In the book, $G$ is solvable if $G$ has an abelian tower with last element being trivial subgroup. Is he trying to say a group with an abelian tower may be non-solvable? If so, what is an example of this?
It seems to me that if $G$ has an abelian tower then $G$ is solvable: say 
$$
G_{1}\subset G_2 \subset \cdots \subset G_n=G
$$
is an abelian tower of $G$. Why can't I just add $\{e\}=G_{0}$ (which is clearly normal in $G_{1}$) to the sequence? To me it looks like possessing an abelian tower implies solvability.
 A: Expanding @user98602's comment.

Suppose that you add $\{e\}$ to the end of the given abelian tower of $G$ to get
$$
\{e\} \subset G_1 \subset G_2 \subset \cdots \subset G_n = G.
$$
When will this tower be solvable? Only when every quotient is abelian. Since we already have that each $G_{i+1}/G_i$ is abelian for $i=1,\dots,n$, this tower is solvable only when $G_1/\{e\} = G_1$ is abelian.
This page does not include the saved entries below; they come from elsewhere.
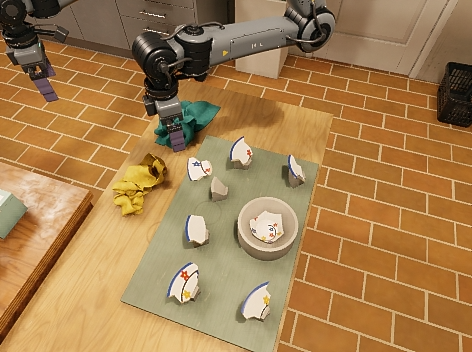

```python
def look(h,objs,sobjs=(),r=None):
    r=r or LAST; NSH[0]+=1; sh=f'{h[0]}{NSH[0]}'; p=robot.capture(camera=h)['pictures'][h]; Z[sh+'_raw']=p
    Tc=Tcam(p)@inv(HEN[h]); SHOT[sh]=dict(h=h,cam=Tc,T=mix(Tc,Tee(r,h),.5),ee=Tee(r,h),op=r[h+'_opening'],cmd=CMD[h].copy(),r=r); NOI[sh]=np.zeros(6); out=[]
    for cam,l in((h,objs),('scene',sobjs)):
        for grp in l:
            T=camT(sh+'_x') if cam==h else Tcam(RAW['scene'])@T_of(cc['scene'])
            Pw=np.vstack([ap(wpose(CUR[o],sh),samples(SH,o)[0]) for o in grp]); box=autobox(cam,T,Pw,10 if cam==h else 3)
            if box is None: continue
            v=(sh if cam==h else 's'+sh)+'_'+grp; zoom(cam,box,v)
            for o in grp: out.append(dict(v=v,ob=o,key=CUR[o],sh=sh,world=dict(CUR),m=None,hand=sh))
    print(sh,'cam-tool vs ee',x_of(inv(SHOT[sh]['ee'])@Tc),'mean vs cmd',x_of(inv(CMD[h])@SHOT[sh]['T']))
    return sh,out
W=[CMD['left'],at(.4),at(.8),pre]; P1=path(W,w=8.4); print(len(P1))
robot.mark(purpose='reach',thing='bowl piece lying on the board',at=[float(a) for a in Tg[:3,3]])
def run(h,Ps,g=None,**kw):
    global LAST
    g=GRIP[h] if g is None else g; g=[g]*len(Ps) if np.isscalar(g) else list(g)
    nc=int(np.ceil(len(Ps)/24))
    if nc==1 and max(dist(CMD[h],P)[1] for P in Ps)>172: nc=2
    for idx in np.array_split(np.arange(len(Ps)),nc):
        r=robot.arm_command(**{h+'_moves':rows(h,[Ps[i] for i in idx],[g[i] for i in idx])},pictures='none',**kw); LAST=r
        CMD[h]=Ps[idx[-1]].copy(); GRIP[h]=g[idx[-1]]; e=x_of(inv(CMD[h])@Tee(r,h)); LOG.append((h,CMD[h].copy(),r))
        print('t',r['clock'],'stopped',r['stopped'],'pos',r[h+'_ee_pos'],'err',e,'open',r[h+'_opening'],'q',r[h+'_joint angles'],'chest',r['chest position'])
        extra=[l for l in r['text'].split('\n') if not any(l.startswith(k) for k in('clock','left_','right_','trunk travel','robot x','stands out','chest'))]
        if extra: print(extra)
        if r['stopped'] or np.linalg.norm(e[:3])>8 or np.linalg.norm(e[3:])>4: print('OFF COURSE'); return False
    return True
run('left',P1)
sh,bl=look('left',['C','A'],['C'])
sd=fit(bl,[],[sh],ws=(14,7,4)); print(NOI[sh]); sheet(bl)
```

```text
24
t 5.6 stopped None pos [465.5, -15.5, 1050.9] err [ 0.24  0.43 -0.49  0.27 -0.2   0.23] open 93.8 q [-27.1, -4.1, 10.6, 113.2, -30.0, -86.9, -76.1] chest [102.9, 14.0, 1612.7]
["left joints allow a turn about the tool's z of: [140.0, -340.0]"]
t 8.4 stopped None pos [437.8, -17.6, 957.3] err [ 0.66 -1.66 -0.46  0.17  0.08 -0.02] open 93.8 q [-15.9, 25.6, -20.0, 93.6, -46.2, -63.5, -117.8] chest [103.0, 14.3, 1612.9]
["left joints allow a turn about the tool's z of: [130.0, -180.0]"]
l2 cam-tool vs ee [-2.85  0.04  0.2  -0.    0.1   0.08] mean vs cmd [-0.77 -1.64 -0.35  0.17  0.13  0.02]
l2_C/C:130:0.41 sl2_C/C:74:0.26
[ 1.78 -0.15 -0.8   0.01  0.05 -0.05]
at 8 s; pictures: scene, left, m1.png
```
But, it need not be the case that $G_1$ is abelian, because in an abelian tower it is only the factor groups $G_{i+1}/G_i$ that are abelian, and not necessarily the individual subgroups $G_i$.
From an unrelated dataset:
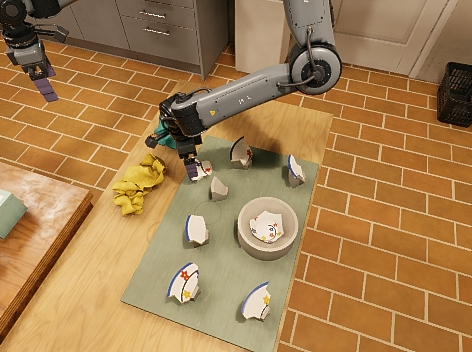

For a concrete example, take the abelian tower of $S_n$ given by
$$
A_n \subset S_n,
$$
where $n \geq 4$. Since $S_n / A_n \cong \Bbb{Z} / 2\Bbb{Z}$, this is an abelian tower, but
$$
\{e\} \subset A_n \subset S_n
$$
is not an abelian tower since $A_n$ is not abelian for $n \geq 4$. Note however that there does exist an abelian tower of $S_4$ ending at $\{e\}$, but that no such tower exists for $n \geq 5$. Said differently, $S_4$ is solvable, whereas $S_n$ is not solvable for $n \geq 5$.